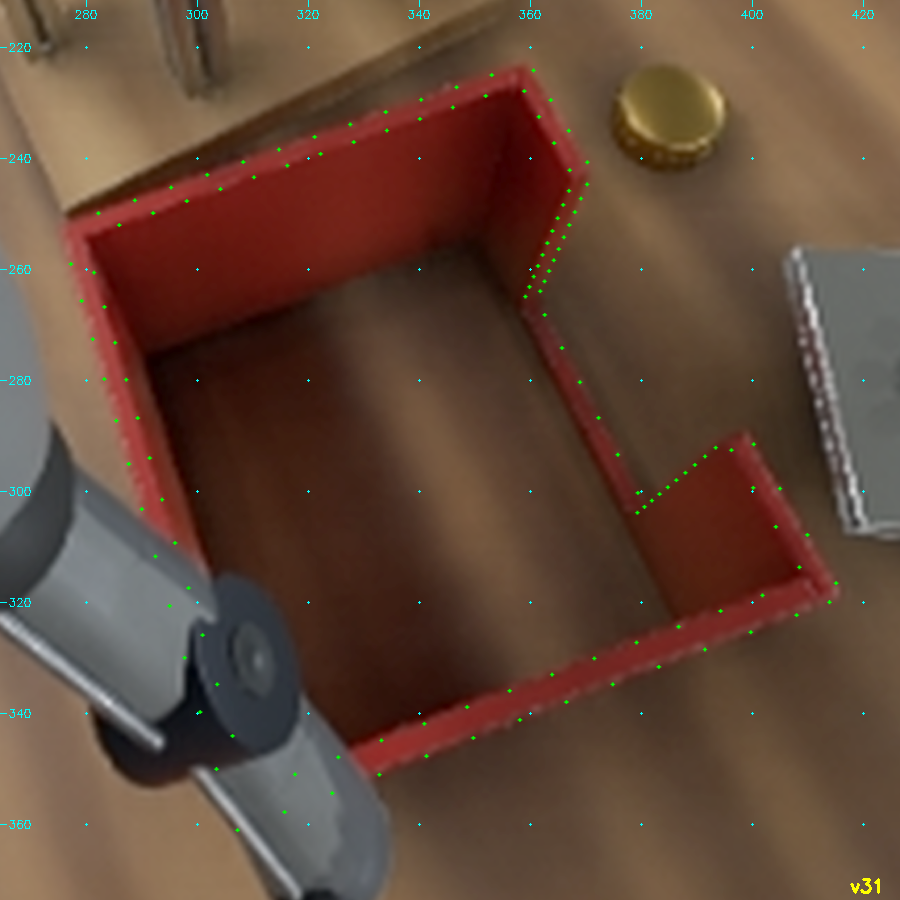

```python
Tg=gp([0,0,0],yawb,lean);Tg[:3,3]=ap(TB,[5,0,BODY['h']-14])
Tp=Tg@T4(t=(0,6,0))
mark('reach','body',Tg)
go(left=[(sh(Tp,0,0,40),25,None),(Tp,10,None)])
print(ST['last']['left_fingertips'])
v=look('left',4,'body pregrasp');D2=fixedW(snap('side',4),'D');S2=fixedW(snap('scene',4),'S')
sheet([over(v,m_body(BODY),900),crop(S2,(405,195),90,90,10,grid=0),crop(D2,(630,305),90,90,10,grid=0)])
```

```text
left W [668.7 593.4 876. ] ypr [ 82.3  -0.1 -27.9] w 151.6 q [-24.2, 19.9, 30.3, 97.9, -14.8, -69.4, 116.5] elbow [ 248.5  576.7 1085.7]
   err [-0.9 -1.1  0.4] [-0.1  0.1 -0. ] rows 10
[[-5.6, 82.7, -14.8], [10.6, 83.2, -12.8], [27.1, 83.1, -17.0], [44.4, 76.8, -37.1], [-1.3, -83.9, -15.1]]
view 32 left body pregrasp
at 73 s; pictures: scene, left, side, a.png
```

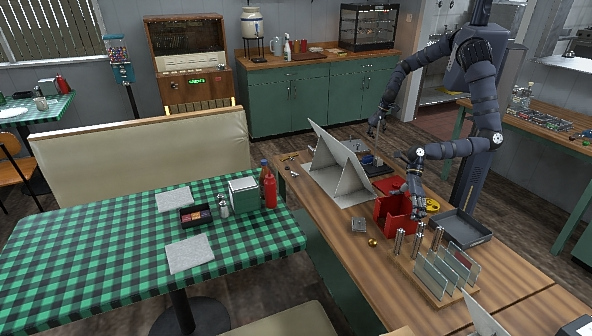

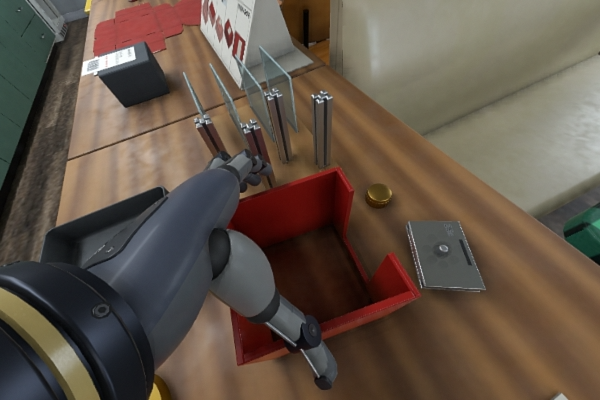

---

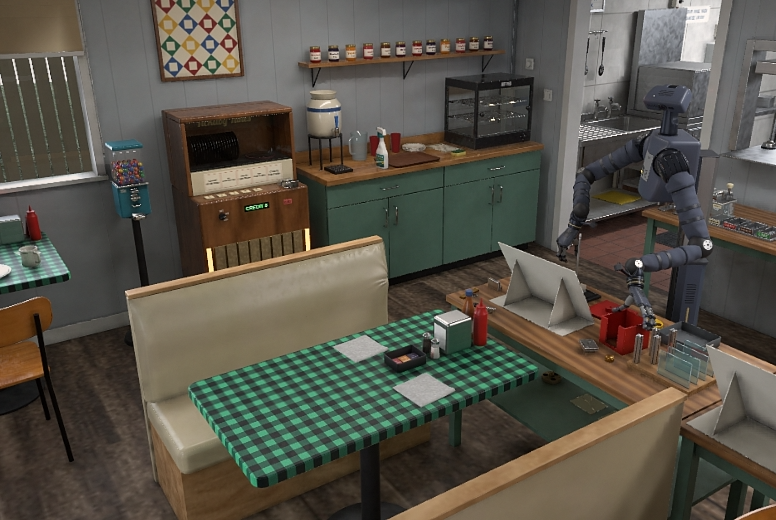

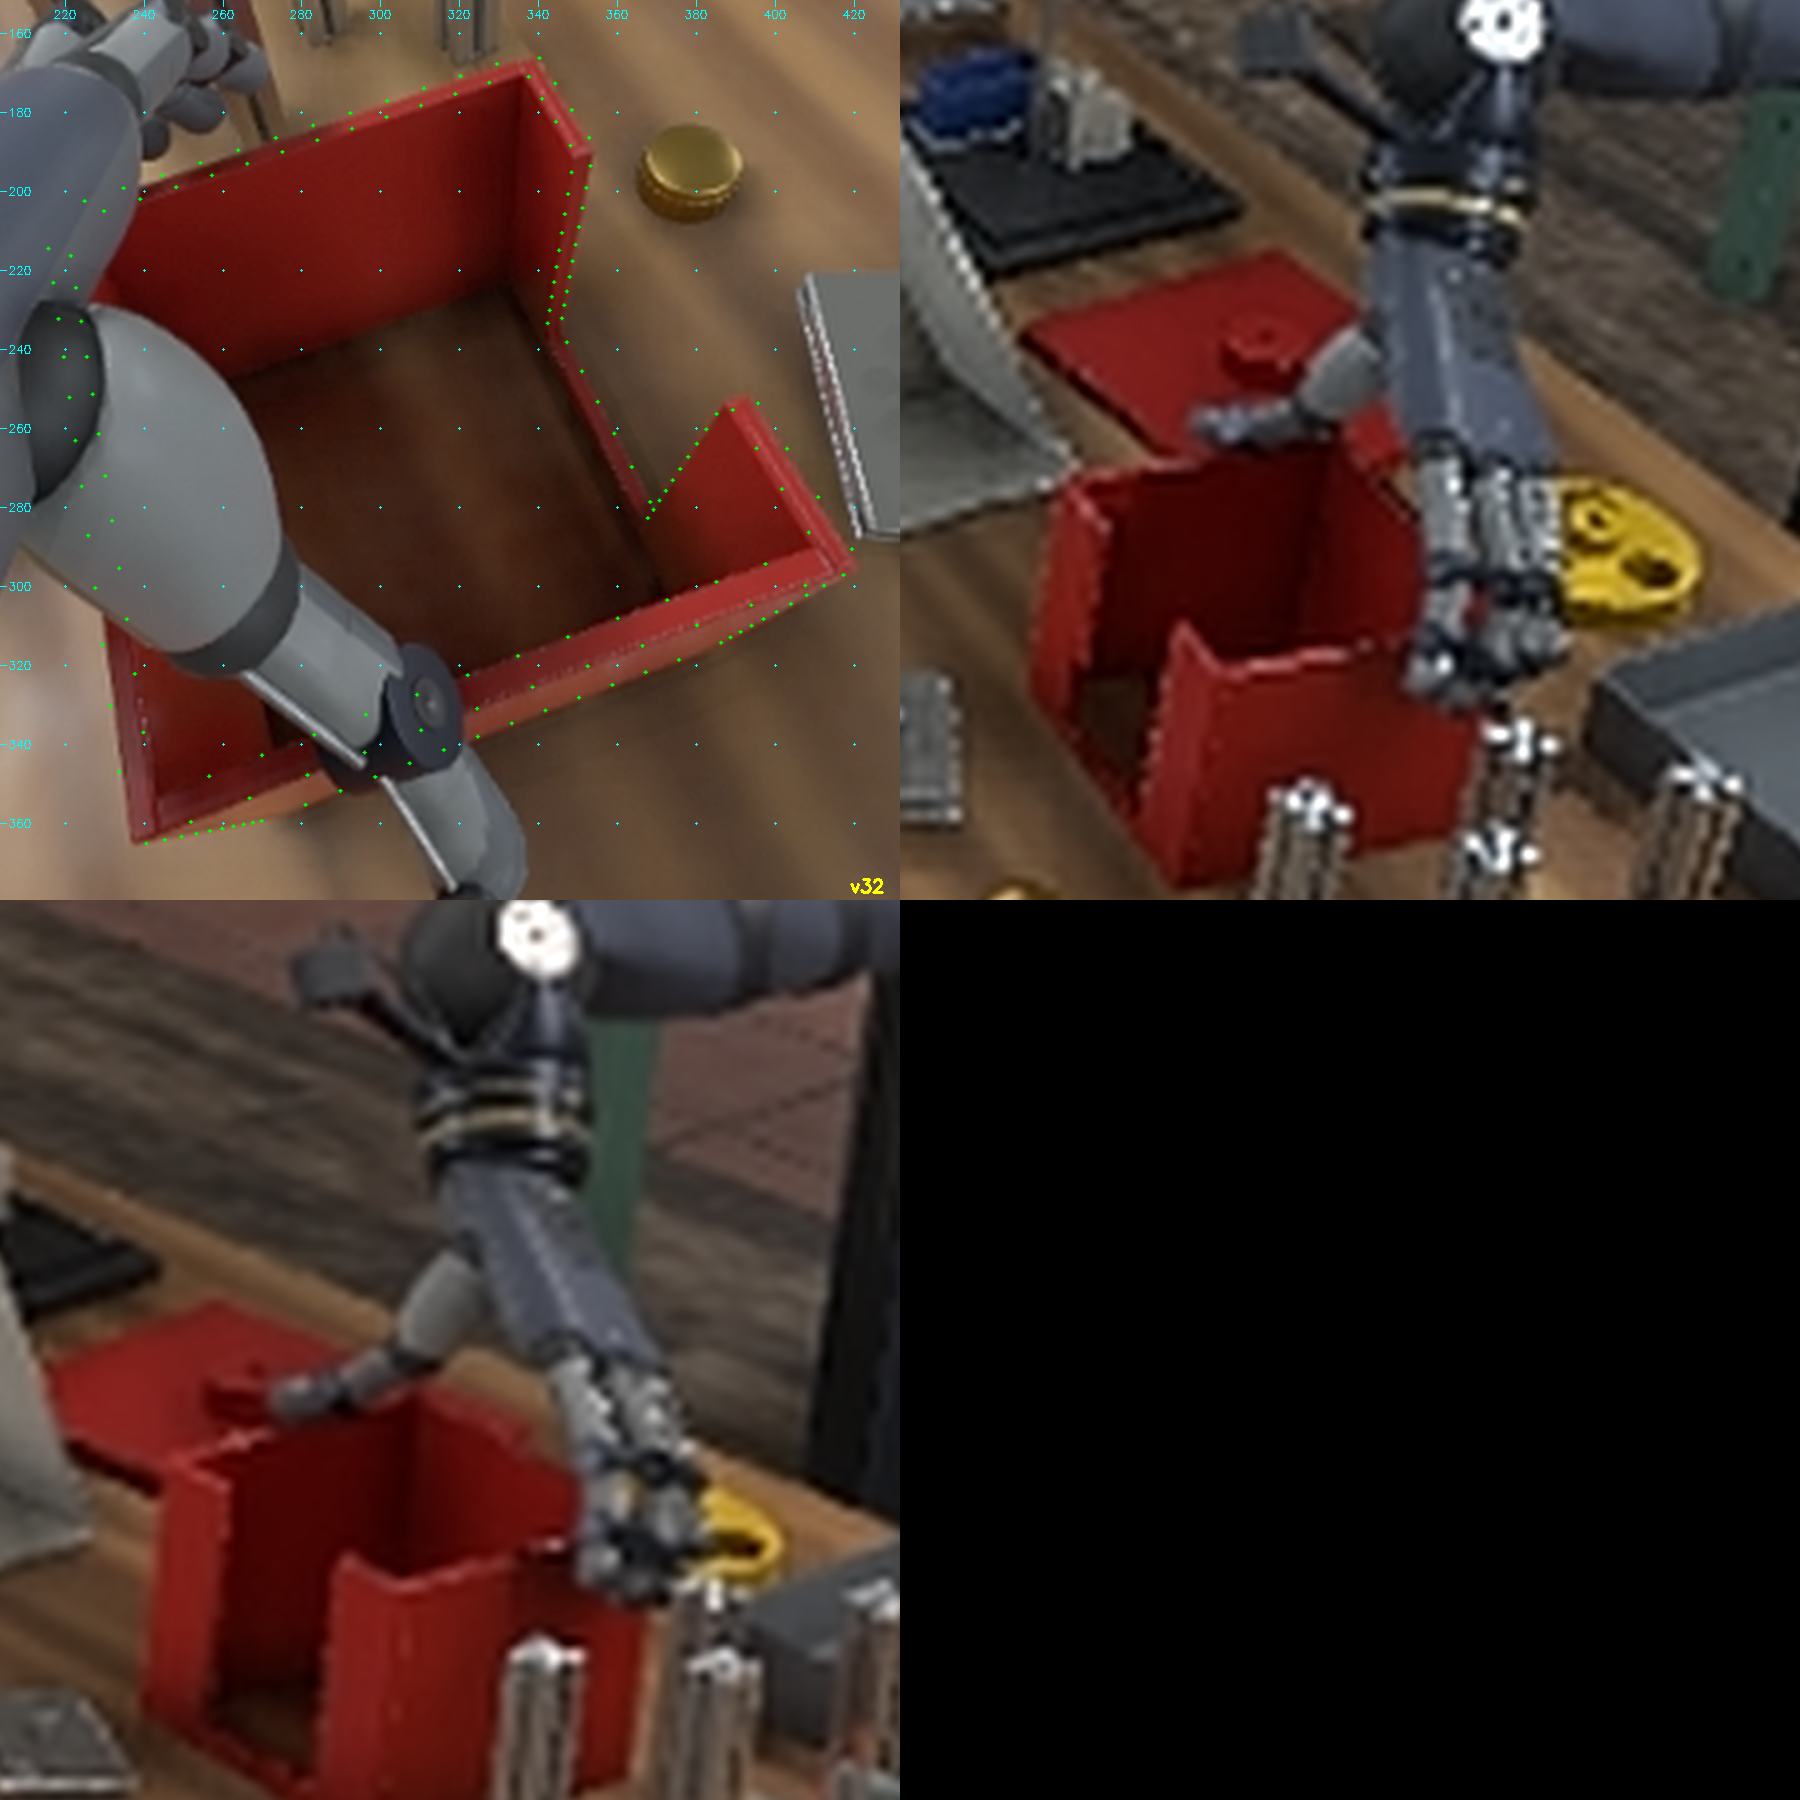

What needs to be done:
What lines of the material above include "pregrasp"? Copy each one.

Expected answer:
v=look('left',4,'body pregrasp');D2=fixedW(snap('side',4),'D');S2=fixedW(snap('scene',4),'S')
view 32 left body pregrasp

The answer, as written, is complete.